I used Sandy once, also; it was in "Tom Sawyer"; I tried to get him to whitewash the fence, but it did not work.

I do not remember what name I called him by in the book.
I can see the farm yet, with perfect clearness.

I can see all its belongings, all its details; the family room of the house, with a "trundle" bed in one corner and a spinning-wheel in another--a wheel whose rising and falling wail, heard from a distance, was the mournfulest of all sounds to me, and made me homesick and low-spirited, and filled my atmosphere with the wandering spirits of the dead: the vast fireplace, piled high, on winter nights, with flaming hickory logs from whose ends a sugary sap bubbled out but did not go to waste, for we scraped it off and ate it; the lazy cat spread out on the rough hearthstones, the drowsy dogs braced against the jambs and blinking; my aunt in one chimney-corner knitting, my uncle in the other smoking his corn-cob pipe; the slick and carpetless oak floor faintly mirroring the dancing flame-tongues and freckled with black indentations where fire-coals had popped out and died a leisurely death; half a dozen children romping in the background twilight; "split"-bottomed chairs here and there, some with rockers; a cradle--out of service, but waiting, with confidence; in the early cold mornings a snuggle of children, in shirts and chemises, occupying the hearthstone and procrastinating--they could not bear to leave that comfortable place and go out on the wind-swept floor-space between the house and kitchen where the general tin basin stood, and wash.
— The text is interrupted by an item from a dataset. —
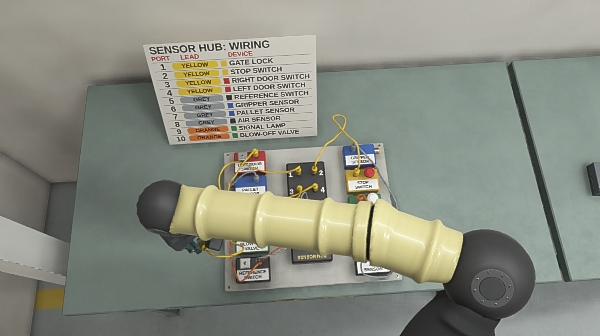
Along outside of the front fence ran the country road; dusty in the summer-time, and a good place for snakes--they liked to lie in it and sun themselves; when they were rattlesnakes or puff adders, we killed them: when they were black snakes, or racers, or belonged to the fabled "hoop" breed, we fled, without shame; when they were "house snakes" or "garters" we carried them home and put them in Aunt Patsy's work-basket for a surprise; for she was prejudiced against snakes, and always when she took the basket in her lap and they began to climb out of it it disordered her mind.